GERMANY – MetallRente, the pension scheme for the German metal industry, has ended its first business year with a 7.2% return.

The fund’s joint managing director, Heribert Karch, said it was one of the highest returns in the newly created market.

He said that at the same time that its guaranteed insurance return declined to 2.75% - which could spark a debate about what will be best for the pension fund market.

“I think this controversial debate could come in the future, but it is early to say, because 2003 is the end of the very first business year of pension funds in Germany.”

He said MetallRente had achieved a “high” return in a market where the recorded returns were between 6.5% and seven plus percent.

MetallRente, is the German industry-wide pension fund founded in 2001 by the labour union IG Metall and the employers’ association Gesamtmetall for employees of the metal and electrical industries.

A total of 100,000 employees from 5,500 businesses joined MetallRente in 2003. IG Metall called it “the most successful case since the introduction of the Riester pension reform”.

According to MetallRente, the new recruits make up six percent of the work force of the 5,500 firms - which employ a total of 1.7 million people.

Karch said that MetallRente has devised three “funding vehicles”. These give a choice between “classic defined benefit vehicles and unit linked defined contribution”.

The options are: a Pensionskasse, chosen by 89% of the companies, a direct insurance and a pension fund, which in comparison with the Pensionskasse, offered “more freedom in terms of assets allocation”.
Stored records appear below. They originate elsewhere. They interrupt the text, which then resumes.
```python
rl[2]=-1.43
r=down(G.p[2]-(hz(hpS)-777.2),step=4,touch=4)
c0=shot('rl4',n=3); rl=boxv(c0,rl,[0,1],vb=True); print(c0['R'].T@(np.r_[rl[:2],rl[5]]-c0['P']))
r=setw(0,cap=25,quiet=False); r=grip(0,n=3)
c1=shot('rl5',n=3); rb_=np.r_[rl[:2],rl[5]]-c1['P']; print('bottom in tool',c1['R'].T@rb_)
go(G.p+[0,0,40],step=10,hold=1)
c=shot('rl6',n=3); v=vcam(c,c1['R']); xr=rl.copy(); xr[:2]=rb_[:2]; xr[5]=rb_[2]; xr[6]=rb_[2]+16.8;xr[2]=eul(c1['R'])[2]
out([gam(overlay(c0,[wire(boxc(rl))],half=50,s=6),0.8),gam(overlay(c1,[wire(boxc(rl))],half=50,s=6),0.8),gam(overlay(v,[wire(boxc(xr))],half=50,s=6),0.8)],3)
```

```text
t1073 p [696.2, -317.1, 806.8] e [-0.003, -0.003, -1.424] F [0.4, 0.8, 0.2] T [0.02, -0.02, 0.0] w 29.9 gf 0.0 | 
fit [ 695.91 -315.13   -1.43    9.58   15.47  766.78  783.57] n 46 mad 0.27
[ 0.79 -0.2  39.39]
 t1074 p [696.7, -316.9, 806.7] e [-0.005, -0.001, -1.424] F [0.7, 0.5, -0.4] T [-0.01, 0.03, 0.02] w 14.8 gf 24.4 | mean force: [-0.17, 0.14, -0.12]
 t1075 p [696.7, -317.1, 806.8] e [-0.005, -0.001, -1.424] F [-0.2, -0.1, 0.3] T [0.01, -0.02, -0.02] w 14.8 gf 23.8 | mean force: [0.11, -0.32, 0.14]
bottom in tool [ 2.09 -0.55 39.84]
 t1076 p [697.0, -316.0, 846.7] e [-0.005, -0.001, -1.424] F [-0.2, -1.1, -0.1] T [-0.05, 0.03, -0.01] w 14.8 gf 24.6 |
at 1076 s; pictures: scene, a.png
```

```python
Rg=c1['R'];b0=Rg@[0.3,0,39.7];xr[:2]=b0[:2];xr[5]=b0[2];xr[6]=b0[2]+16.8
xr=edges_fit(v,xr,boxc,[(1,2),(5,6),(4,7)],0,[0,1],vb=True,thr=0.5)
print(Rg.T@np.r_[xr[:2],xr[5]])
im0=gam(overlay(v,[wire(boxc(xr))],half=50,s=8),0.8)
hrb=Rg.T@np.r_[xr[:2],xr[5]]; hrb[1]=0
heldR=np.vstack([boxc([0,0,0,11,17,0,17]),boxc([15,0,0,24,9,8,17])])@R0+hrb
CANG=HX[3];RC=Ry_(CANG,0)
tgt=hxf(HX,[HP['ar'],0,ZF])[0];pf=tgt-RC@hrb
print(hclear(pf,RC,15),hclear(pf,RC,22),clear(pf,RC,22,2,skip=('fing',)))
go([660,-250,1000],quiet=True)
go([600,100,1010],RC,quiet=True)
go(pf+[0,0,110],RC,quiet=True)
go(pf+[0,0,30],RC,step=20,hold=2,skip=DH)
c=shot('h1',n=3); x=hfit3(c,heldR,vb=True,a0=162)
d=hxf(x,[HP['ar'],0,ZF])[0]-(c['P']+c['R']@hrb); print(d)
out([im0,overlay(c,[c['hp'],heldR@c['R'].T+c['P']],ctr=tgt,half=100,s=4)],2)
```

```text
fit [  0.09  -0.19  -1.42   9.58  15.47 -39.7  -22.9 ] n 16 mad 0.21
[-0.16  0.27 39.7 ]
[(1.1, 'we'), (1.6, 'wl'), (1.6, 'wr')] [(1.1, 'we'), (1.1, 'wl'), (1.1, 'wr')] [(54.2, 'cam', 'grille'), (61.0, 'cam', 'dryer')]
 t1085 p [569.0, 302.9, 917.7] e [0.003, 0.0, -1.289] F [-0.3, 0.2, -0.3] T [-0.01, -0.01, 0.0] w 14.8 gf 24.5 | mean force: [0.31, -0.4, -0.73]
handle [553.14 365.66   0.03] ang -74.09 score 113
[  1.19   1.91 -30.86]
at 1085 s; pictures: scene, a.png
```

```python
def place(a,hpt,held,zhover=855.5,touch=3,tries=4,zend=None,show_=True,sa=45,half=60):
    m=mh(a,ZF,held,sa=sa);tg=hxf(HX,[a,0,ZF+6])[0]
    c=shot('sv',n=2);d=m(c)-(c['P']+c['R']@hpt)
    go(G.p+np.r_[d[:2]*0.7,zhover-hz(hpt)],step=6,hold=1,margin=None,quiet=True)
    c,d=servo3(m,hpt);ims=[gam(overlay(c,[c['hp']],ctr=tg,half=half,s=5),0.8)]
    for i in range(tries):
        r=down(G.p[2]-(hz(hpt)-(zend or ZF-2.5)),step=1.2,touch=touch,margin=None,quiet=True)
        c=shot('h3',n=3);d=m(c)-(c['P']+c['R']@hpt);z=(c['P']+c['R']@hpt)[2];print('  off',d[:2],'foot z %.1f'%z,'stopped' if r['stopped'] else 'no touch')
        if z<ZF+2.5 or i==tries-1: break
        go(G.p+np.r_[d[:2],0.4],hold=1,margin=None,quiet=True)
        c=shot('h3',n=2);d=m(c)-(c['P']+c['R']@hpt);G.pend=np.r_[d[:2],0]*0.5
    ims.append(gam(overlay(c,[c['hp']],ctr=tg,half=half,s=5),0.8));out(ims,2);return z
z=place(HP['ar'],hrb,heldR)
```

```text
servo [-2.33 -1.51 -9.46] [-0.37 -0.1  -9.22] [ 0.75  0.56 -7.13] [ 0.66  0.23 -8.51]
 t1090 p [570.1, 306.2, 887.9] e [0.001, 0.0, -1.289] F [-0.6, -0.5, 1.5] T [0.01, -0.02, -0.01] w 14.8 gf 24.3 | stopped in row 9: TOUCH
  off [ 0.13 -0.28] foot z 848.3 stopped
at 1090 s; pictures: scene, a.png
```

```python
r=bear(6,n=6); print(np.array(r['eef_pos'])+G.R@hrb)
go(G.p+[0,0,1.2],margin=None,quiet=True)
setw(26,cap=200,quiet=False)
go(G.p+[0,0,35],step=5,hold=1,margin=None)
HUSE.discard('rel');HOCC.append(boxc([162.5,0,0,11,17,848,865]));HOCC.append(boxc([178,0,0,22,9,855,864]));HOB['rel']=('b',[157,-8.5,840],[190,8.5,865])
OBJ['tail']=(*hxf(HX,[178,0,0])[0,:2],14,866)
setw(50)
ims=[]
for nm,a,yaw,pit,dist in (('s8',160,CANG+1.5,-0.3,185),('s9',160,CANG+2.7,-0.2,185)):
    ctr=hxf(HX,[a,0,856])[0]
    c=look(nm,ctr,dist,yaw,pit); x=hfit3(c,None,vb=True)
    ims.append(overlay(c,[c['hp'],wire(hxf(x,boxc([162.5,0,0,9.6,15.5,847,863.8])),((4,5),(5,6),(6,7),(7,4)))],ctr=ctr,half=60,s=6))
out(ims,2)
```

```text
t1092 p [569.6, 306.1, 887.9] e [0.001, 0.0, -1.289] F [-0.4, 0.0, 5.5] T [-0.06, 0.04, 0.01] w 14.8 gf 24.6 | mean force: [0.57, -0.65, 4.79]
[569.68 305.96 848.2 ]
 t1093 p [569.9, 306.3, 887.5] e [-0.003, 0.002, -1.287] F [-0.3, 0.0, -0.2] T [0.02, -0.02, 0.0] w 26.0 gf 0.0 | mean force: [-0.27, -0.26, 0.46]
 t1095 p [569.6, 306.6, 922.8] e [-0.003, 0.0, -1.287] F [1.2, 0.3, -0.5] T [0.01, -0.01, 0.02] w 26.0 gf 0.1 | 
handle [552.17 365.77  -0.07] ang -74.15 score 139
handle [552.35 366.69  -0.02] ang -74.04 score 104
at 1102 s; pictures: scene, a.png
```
“The more solutions, the more the choice of insurance for the workers and the employees,” Karch commented.

Of the 5,500 new recruited business, about 2,800 chose to offer their employees one of the three solutions, while the remaining 2,700 opted for a combination of the three.

The average contribution, of 1,270 euros a year, was “clearly above the market average” of about 700 euros.

Martin Kannegiesser, president of the association of metal and electronic industry body Gesamtmetall, called the scheme “highly competitive model of the corporate pension which developed superbly” within the context of the Riester pension reform.

“We stick by a industry pension-scheme that is more and more crystallising itself as engine of the second pillar of pension,” Kannegiesser added.

“The success of MetallRente is a clear confirmation that a straightforward set-up, without great management expense, is the most suitable, best offer for businesses.”